Gaussian Copula Models for Nonignorable Missing Data Using Auxiliary Marginal Quantiles
Joseph Feldman, Jerome P. Reiter, and Daniel R. Kowal

TL;DR
This paper introduces a Bayesian copula-based method for modeling and imputing nonignorable missing data using auxiliary marginal quantiles, enabling accurate inference even with complex dependencies and missingness mechanisms.
Contribution
It develops a novel approach combining Gaussian copulas with auxiliary quantiles for nonignorable missing data, proven to estimate dependencies consistently with an efficient MCMC algorithm.
Findings
Effective multivariate imputation for nonignorable missing data demonstrated in simulations.
Application to North Carolina student data reveals stronger associations between lead exposure and test scores.
Method outperforms traditional approaches like complete case analysis and MAR assumptions.
Abstract
We present an approach for modeling and imputation of nonignorable missing data.
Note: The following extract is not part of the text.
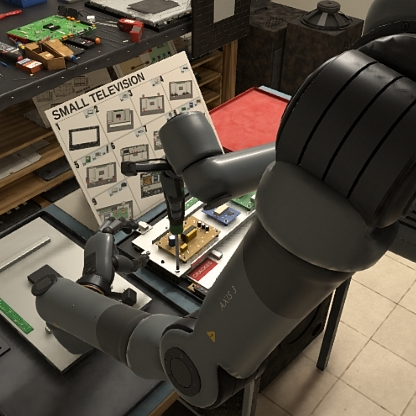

Our approach uses Bayesian data integration to combine (1) a Gaussian copula model for all study variables and missingness indicators, which allows arbitrary marginal distributions, nonignorable missingess, and other dependencies, and (2) auxiliary information in the form of marginal quantiles for some study variables. We prove that, remarkably, one only needs a small set of accurately-specified quantiles to estimate the copula correlation consistently. The remaining marginal distribution functions are inferred nonparametrically and jointly with the copula parameters using an efficient MCMC algorithm. We also characterize the (additive) nonignorable missingness mechanism implied by the copula model. Simulations confirm the effectiveness of this approach for multivariate imputation with nonignorable missing…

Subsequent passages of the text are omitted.